А в мае всех вернувшихся казаков собрали в Михайловку для разбору, кто есть какой. Но через три месяца выпустили.
Примечания:
1. втономию - видимо, автономию
2. Поворино - станция на Ю-З ЖД (Москва - Царицин, сейчас Волгоград)
3. книжек - имеются в виду агитационные брошюры
4. шкорки - шелуха от семечек
5. до Октябрьской революции
6. Михайловская слобода - сейчас город Михайловка
7. Видимо, после ранения коня ветеринары вылечили
8. новый закон - очевидно, имелся в виду Декрет о земле
9. по душам - по числу членов семей
10. Царицын - сейчас Волгоград
11. фуражир - ответственный за снабжение коней кормами
12. катух - хлев
13. очуниваться - выздоравливать
14. недалеко от войны - в прифронтовой зоне
=======================================================
Глава пятая.
Фото: 1924 г. Быстров Ермолай Еринархович с женой Татьяной Логвиновной
"После Гражданской поступил на железную дорогу, на постройку моста через реку Медведицу. Работал три года. Пока был на службе, мой отец Еринарх Матвеевич переделал ветряк. Теперь на нём мололи сеянку и обойную муку [1]. Потом еще сделал просорушку, на которой с проса кожуру (шелуху) чистили и получали пшено. И маслобойку. В привод впрягали быков. Еще делали: семечки разные после поджарки очищались и после из них прессом выжимали масло. Было и подсолнечное, и конопляное, и льняное. Макуха, которая в отходе, шла на корм скоту.
В 1924 году решили с братом Ермолаем поделиться.
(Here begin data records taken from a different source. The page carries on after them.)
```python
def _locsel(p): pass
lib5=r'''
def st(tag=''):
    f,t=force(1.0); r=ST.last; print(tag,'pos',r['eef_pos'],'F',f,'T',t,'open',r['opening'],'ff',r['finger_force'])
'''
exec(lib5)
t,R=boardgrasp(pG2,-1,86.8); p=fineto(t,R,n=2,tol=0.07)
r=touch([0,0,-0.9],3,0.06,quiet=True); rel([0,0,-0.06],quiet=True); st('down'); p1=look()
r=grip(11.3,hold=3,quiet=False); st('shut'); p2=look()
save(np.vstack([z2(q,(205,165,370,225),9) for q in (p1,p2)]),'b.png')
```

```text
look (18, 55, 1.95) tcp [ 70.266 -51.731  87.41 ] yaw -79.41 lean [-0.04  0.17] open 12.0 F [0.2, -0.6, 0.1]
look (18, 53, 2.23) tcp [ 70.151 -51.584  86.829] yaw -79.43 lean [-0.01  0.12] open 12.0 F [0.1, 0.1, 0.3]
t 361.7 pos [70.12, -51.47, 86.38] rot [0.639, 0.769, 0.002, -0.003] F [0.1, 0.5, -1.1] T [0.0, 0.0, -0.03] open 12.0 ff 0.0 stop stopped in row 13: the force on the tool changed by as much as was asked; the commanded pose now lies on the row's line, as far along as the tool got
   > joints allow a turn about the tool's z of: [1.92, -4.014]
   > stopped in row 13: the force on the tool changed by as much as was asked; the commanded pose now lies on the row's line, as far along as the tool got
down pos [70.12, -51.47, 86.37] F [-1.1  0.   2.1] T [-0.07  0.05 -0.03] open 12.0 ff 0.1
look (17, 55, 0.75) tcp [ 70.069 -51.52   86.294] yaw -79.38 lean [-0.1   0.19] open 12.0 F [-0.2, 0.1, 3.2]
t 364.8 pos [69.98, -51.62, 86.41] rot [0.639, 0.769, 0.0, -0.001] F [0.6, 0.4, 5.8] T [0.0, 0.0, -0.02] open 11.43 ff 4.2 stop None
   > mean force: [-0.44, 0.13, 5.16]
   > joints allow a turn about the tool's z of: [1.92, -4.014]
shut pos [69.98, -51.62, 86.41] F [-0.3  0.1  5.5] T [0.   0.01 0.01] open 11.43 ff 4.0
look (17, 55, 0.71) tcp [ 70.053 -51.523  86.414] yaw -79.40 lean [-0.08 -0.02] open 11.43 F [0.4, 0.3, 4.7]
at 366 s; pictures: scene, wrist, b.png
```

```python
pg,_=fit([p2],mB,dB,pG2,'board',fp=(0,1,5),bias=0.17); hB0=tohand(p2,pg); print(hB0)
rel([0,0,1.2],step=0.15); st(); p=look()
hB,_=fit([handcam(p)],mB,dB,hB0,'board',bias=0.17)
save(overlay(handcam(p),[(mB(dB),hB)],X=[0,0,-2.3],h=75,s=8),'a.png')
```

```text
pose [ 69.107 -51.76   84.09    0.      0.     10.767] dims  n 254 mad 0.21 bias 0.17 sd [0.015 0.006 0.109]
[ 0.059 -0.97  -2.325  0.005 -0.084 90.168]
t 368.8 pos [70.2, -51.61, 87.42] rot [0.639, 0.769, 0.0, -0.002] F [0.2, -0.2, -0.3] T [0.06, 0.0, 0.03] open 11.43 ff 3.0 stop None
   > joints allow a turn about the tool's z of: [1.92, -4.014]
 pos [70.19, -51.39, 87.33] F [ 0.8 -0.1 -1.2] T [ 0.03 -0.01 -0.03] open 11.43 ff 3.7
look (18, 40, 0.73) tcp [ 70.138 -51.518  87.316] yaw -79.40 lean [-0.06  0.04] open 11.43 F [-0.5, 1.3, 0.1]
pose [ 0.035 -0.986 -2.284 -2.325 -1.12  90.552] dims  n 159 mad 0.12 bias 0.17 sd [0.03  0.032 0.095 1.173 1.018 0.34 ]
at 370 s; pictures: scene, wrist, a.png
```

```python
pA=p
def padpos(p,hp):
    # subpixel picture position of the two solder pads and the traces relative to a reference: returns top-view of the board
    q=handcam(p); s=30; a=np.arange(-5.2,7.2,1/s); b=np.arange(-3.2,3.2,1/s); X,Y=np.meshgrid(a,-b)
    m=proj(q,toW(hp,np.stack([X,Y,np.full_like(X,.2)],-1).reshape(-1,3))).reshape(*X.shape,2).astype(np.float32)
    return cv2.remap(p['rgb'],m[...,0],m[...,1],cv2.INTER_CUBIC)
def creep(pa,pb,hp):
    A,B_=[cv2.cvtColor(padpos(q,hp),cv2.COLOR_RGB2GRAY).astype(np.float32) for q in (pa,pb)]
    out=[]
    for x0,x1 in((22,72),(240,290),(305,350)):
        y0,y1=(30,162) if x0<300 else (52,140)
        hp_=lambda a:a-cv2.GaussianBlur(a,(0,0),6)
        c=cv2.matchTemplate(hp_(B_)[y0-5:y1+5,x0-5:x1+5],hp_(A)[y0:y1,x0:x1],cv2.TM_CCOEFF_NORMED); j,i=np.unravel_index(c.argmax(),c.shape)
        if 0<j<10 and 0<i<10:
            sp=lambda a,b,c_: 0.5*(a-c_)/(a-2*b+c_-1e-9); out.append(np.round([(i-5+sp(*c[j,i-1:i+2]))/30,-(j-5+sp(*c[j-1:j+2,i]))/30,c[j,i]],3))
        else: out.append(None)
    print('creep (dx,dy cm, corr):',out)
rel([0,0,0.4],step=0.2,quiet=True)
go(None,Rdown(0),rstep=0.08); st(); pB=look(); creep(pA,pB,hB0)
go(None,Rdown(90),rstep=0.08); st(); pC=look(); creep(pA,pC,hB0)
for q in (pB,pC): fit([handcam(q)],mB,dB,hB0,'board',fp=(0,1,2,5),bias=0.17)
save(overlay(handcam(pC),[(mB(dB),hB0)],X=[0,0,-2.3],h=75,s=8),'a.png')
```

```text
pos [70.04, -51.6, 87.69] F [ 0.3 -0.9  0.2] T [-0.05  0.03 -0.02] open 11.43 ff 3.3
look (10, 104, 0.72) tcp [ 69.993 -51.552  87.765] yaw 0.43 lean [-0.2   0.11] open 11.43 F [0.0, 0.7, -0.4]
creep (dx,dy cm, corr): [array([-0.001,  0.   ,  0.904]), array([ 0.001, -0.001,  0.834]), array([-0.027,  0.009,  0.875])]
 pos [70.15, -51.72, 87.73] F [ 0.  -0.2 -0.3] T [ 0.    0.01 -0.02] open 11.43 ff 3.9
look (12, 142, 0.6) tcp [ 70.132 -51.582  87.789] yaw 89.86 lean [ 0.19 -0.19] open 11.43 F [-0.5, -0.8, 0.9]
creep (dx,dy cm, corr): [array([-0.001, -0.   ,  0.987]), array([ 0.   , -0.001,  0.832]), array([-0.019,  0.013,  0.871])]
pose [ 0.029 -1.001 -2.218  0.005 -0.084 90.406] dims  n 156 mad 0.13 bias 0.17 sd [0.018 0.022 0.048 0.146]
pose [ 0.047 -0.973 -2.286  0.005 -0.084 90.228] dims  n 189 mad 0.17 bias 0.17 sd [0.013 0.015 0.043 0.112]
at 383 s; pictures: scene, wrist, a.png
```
Сделали небольшой на две комнаты домок и надворную постройку. Потом поконались [2], где кому жить. Брату достался старый дом со всей надворной постройкой, и там отец тоже. Мне досталось уходить на новое место, которое рядом со старым домом. Поделили и остальное имущество. Досталось каждому по одной паре быков, по одной лошади, по корове и по пять овец. Еще брату косилка, а мне веялка и букарь [3] на колёсах на железном ходу [4]. Также ему был ветряк, а мне маслобойня, у которой стены из самана, а крыша земляная.